Saya sendiri heran, biasanya Bapakku dan kapten Zaini kalau di tempat tugas tidak pernah bicara, paling-paling senyum saja. Hari itu lain sekali, sangat ramah keduanya. Agak lama kami bertiga berbicara, sampai setengah jam lebih. Orang-orang ASDP pada memperhatikan kami bertiga.
Kapten Zaini lalu pamit masuk lagi kedalam loket dan Bapakku mau kembali, Saya langsung masuk ke dalam pelabuhan tidak jadi beli tiket dan tidak diperiksa oleh petugas disuruh masuk saja. Seumur hidup rasanya baru saat itulah Saya tidak beli tiket kapal.
Ketika kapal KMP Gurita mau berangkat, kapten Zaini ketika melihat Saya di atas kapal berbisik kepada anak buahnya. Kapal segera berangkat menuju pelabuhan Malahayati.
Di tengah perjalanan ada pemeriksaan tiket kapal, dua orang petugas sibuk memeriksa tiket penumpang. Ketika mendekati Saya, salah seorang dari mereka saling berbisik lalu balik lagi ke tempat lain tidak jadi menuju tempat duduk Saya.
Pada akhir tahun 1995, saat liburan kuliah Saya dari Banda Aceh, tanggal 26 Desember 1995, mau berangkat ke Sabang. Siang hari Saya shalat Dzuhur di mesjid pelabuhan Malahayati. Kapten Zaini shalat di sisi kanan mesjid, saya shalat di sisi kiri mesjid.
Setelah shalat Dzuhur, kapten Zaini duduk-duduk di luar mesjid sambil memakai sepatu. Saya keluar mesjid, kapten Zaini masih menunggu. Kami tidak bersalaman, kapten Zaini sekilas melihat ke arah Saya lalu berjalan menuju pelabuhan.
Kemudian Saya berjalan di belakang kapten Zaini dengan jarak lebih kurang 30 meter. Saat itu dari mesjid ke pelabuhan tidak ada orang yang berjalan kecuali kami berdua.Tiba-tiba kapten Zaini berhenti jalannya, Dia balik badan menatap Saya agak lama, ada yang "ANEH" sekali.

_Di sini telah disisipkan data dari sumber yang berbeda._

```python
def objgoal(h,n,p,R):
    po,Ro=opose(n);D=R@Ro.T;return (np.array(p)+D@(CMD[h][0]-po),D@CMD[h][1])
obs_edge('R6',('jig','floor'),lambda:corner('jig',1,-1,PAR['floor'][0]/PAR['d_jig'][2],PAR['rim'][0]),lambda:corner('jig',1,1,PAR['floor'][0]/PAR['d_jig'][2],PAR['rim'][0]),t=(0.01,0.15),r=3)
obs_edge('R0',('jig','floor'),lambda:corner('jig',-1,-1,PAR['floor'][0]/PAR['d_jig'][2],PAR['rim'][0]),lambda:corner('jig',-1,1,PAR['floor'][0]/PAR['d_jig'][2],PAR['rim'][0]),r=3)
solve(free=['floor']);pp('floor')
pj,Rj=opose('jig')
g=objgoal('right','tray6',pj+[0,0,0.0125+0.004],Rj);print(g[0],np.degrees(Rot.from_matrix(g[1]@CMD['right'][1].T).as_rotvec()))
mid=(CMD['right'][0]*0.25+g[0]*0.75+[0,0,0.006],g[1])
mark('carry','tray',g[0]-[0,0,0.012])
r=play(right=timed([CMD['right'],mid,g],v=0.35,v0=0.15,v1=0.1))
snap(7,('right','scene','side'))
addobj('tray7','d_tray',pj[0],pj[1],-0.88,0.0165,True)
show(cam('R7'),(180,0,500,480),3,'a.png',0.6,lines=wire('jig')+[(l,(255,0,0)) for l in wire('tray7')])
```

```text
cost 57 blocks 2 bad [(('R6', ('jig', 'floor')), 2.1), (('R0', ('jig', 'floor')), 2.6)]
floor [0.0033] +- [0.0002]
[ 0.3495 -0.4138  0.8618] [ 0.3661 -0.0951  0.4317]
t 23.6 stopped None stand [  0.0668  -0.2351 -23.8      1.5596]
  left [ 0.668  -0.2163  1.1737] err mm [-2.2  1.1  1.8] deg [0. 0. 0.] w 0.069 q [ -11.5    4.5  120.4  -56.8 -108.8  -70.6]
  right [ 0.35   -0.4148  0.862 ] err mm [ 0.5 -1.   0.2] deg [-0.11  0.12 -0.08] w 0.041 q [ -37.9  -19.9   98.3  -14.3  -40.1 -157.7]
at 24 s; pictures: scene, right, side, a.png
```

Saya lalu menuju loket untuk membeli tikel kapal KMP Gurita. Pada tanggal 30 Desember 1995, Saya bertemu terakhir dengan Ibu Saya, setelah semalam dipanggil untuk berbicara 4 mata selama satu jam "kuliah umum".
Saat itulah Saya tinggalin Ibu Saya di Sabang dan naik kapal KMP Gurita untuk yang terakhir kalinya.
Keluar dari teluk Balohan di ujung Sekei maka kapal KMP Gurita digoyang ombak yang cukup besar, kapal oleng kiri kanan. Penumpang agak sepi bisa dihitung dengan tangan. Kendaraan juga tidak banyak.
Saya khawatir kapal akan tenggelam, Saya hari itu sempat berkata dalam hati," Nanti kalau sampai di Banda Aceh, Saya akan telepon Ibu Saya. Bila tidak ada keperluan jangan berangkat ke Banda Aceh, kapal KMP Gurita bisa tenggelam."